Geno Auriemma’s squad dwarfs them all. Every single one.

Now you think I’m out of my mind. I must have some weird women’s basketball fetish, filling my bedroom with Diana Taurasi and Lisa Leslie posters and placing two life-sized cardboard cutouts of Auriemma and Pat Summit at the foot of my bed. That or this is actually a guest post written by some hippy feminist, of which I know many.

None of that is actually true. I honestly find women’s basketball to be about as entertaining as power walking, with a slightly faster pace. I covered Phyllis Mangina’s (that’s the coach’s name, not a dirty joke) Seton Hall Pirates my freshman year of college and quickly learned that while men’s basketball is played above the rim, the women play somewhere below the net. It’s also slower, less-athletic and generally played about as well as an average high school boy’s game.

But all that proves is that women have more physical limitations than men. And we didn’t need sports to figure out then men and women are different. It shouldn’t invalidate UConn’s perfect season, a season where they didn’t just win every game; they won every game by double digits.

The truth is the ’09 Huskies are the greatest team in the history of sports because their accomplishments came on a playing field that is far more even than virtually every other team that appears on the “best of all-time” list. Here’s what I mean: The best women’s basketball players in the country, and probably the world, all play college basketball.

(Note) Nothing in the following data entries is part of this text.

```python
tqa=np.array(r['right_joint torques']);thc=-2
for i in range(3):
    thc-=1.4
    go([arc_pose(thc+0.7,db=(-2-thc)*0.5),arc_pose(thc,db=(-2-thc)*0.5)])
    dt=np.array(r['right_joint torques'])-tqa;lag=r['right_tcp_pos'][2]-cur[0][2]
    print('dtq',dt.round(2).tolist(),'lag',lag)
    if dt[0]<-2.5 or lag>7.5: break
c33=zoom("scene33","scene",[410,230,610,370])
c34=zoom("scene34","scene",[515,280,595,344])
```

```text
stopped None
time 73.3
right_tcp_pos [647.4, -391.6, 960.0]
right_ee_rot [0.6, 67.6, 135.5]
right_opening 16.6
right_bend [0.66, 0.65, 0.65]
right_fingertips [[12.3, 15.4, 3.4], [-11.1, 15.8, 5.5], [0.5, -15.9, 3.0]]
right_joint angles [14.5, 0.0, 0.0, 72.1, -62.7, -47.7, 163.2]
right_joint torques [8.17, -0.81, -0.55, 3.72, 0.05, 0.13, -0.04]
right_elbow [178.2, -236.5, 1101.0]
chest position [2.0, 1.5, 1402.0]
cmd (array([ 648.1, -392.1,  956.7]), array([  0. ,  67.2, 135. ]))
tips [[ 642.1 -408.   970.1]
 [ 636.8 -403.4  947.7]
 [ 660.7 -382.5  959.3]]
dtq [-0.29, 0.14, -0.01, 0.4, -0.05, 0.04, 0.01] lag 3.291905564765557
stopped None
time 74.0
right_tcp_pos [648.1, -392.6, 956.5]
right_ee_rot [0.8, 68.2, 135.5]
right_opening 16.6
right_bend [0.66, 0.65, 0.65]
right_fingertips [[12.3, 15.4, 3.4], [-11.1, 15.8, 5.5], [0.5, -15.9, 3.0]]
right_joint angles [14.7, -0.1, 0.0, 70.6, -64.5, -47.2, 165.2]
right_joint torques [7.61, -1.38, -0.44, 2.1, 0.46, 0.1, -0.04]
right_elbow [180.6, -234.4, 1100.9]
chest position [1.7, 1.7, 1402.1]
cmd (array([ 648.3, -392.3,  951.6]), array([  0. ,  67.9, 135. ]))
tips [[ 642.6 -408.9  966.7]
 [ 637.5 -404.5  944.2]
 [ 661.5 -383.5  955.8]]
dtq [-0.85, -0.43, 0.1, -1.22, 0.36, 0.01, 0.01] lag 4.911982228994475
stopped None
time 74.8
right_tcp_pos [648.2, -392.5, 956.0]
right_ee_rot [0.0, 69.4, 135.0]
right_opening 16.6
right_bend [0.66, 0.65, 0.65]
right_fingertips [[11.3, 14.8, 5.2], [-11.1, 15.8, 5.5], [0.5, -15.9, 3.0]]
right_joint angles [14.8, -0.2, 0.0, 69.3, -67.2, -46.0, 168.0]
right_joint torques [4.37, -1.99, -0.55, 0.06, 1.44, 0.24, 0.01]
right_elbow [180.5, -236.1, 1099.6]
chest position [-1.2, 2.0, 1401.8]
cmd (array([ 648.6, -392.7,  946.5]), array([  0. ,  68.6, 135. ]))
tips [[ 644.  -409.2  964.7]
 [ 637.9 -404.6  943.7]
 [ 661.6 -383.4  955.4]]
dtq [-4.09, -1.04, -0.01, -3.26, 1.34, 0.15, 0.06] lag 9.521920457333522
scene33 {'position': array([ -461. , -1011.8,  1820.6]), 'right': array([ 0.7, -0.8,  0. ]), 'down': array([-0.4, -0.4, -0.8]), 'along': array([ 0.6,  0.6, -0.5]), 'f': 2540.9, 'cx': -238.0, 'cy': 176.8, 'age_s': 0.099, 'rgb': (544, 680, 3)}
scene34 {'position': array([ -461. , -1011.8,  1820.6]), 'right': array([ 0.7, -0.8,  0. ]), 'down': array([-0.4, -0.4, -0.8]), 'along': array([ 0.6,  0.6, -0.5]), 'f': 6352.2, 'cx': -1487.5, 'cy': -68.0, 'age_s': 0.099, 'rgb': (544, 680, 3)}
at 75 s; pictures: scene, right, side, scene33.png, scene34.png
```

It doesn’t matter if you’re black, white, Asian, Catholic, Muslim, Jewish, gay or straight; if you can play, you play.
The same cannot be said for the ’27 Yankees who never played against African-Americans. In fact, any great team that played before the color barriers were broken, even those that played when there were still limits on how many black players were allowed on each team, should fall below the Lady Huskies on the list. How can a team be called the “best ever” when some of the best players weren’t even allowed to play the sport?

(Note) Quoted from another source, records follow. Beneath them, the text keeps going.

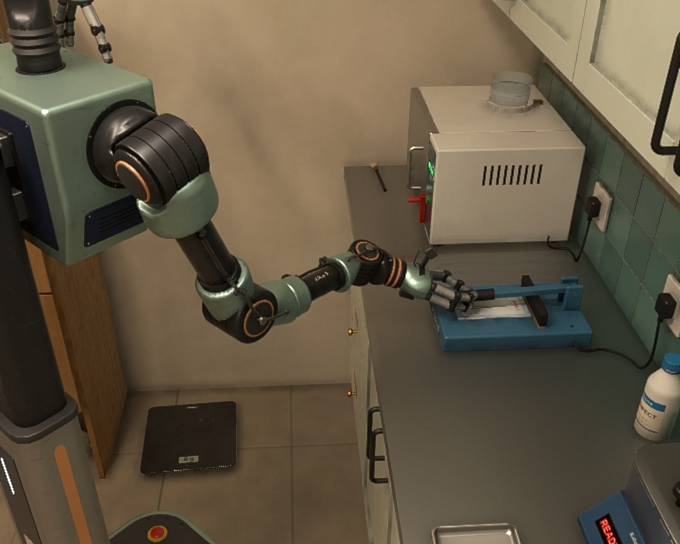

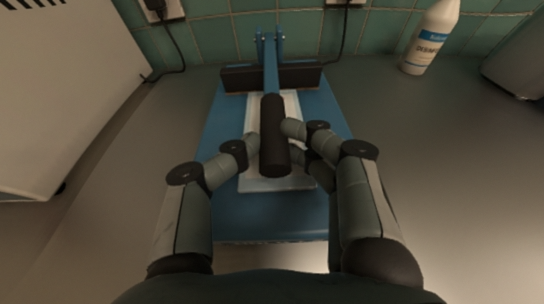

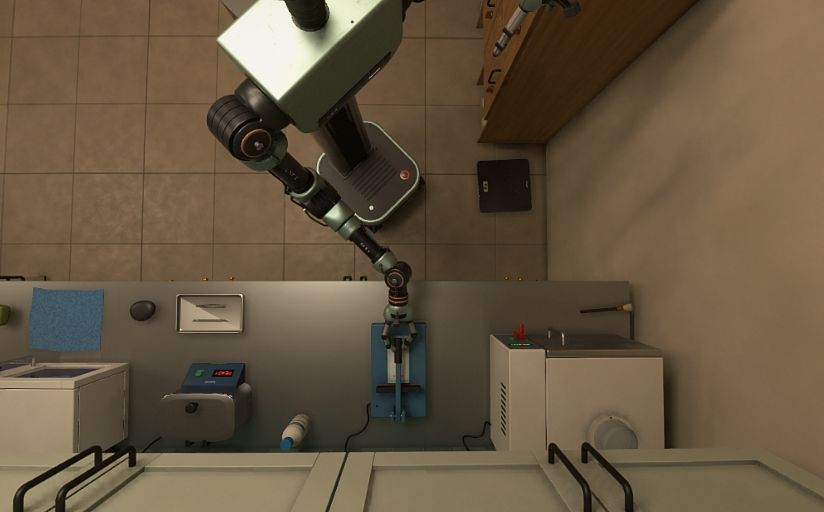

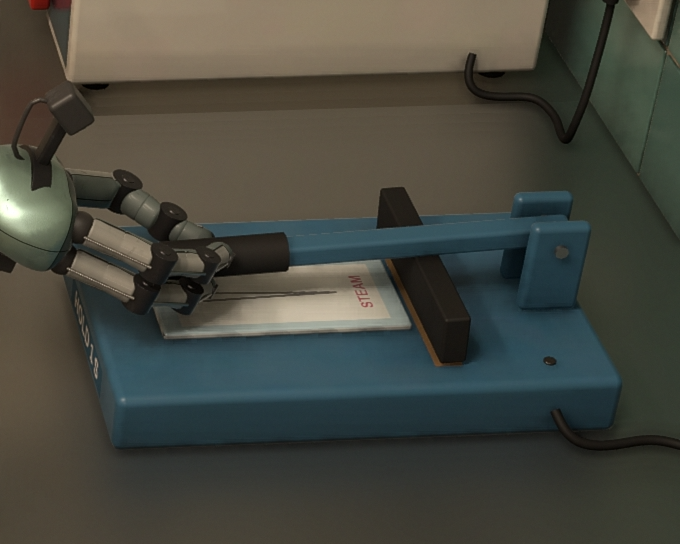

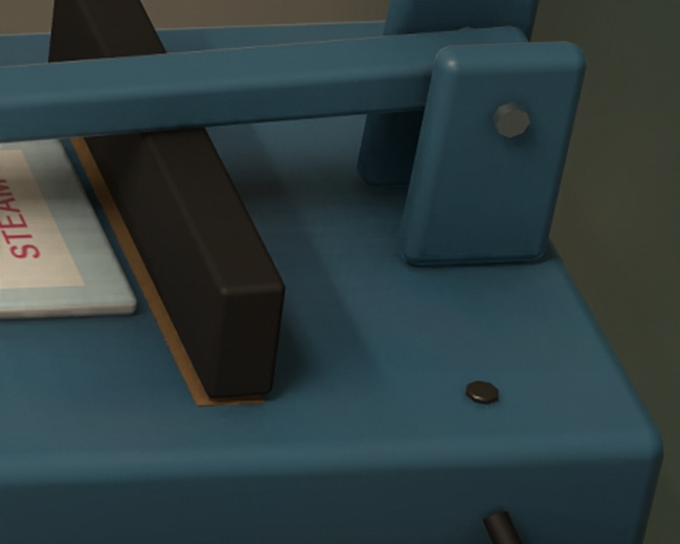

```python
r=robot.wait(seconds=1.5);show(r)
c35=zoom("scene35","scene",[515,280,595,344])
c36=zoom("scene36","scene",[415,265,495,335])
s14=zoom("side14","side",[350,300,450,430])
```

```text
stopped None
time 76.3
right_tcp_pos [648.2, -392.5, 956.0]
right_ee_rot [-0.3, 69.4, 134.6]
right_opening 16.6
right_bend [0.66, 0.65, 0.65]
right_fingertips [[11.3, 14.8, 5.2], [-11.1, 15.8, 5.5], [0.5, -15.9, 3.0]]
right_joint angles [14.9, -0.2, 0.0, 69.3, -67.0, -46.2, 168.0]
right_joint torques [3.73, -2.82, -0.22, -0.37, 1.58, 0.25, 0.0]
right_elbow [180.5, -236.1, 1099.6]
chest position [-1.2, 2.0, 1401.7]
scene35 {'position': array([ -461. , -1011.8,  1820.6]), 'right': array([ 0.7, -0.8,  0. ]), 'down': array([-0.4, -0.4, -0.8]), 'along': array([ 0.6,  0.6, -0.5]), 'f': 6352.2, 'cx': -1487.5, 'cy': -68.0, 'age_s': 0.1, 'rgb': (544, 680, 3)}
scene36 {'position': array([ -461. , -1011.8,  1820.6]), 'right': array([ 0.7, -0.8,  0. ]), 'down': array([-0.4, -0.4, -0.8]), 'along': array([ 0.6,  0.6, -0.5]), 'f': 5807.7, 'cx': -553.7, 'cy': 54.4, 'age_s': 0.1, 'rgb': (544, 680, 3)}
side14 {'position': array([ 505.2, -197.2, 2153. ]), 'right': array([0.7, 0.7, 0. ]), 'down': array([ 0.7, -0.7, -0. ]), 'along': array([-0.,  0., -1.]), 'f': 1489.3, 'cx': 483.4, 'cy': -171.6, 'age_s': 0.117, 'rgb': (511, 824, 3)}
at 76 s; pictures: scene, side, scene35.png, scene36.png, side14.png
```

Another argument is that women’s basketball isn’t exactly even. After all, Connecticut and Tennessee get almost all of the attention. But doesn’t that happen in men’s basketball as well? Isn’t North Carolina or UCLA in a better position to recruit the best players than everyone else? The fact is women’s basketball isn’t really lacking in parity anymore than the men are. In the last five years, 12 different programs have reached the final four. Only two more have reached the men’s final four.

So let’s get this straight: UConn dominated its opponents unlike any team in history in a time where the playing field in sports was as fair as it has ever been in this country.

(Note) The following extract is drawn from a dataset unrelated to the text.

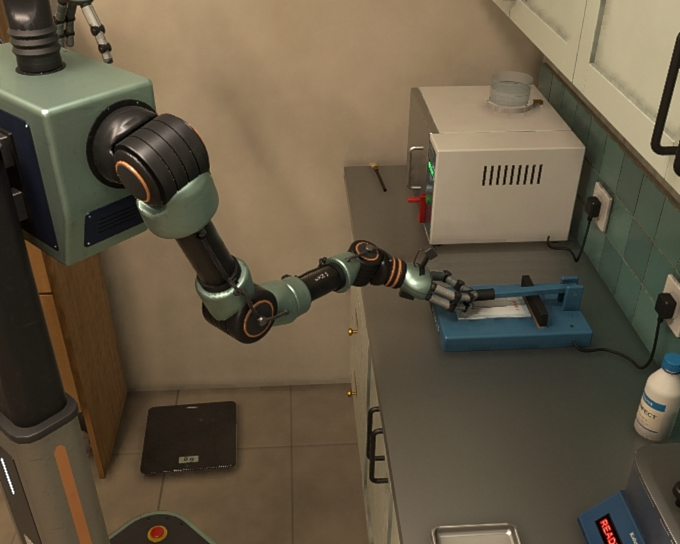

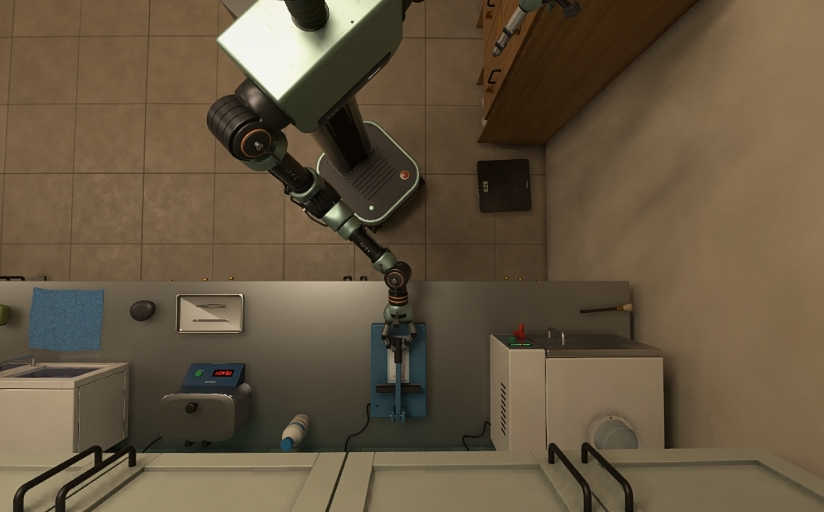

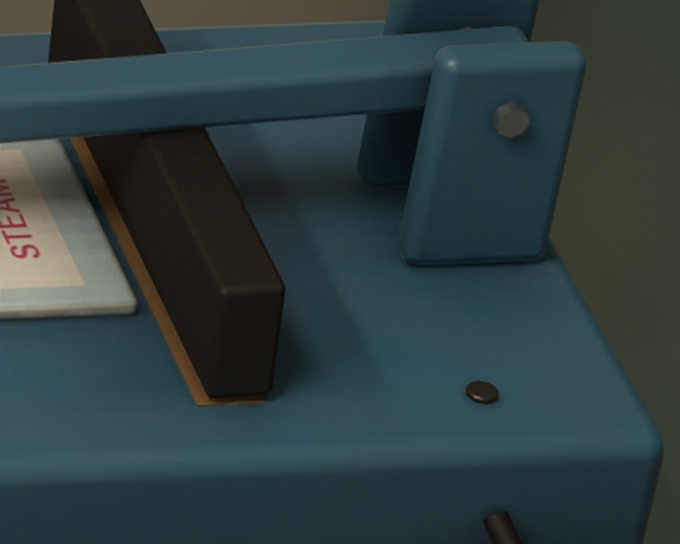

To me, that qualifies the Huskies as the greatest team ever.

As long as you look past the fact that they’re, you know, girls.

2 comments:

Ken 4:01 PM, April 10, 2009  

Awesome article....I couldn't agree with you more.

People talk about the steroids era...but they never talk about baseball before the color-barrier. Those records are even more tainted.

09' Women Huskies are the greatest team ever, period!

That bag of douche on PTI, Michael Wilbon said that this year's Huskies team isn't even the greatest in UConn history. What a clown.

Anonymous 5:02 PM, April 10, 2009  

Seriously? You can't possibly believe what you wrote, Dan. You're better than that.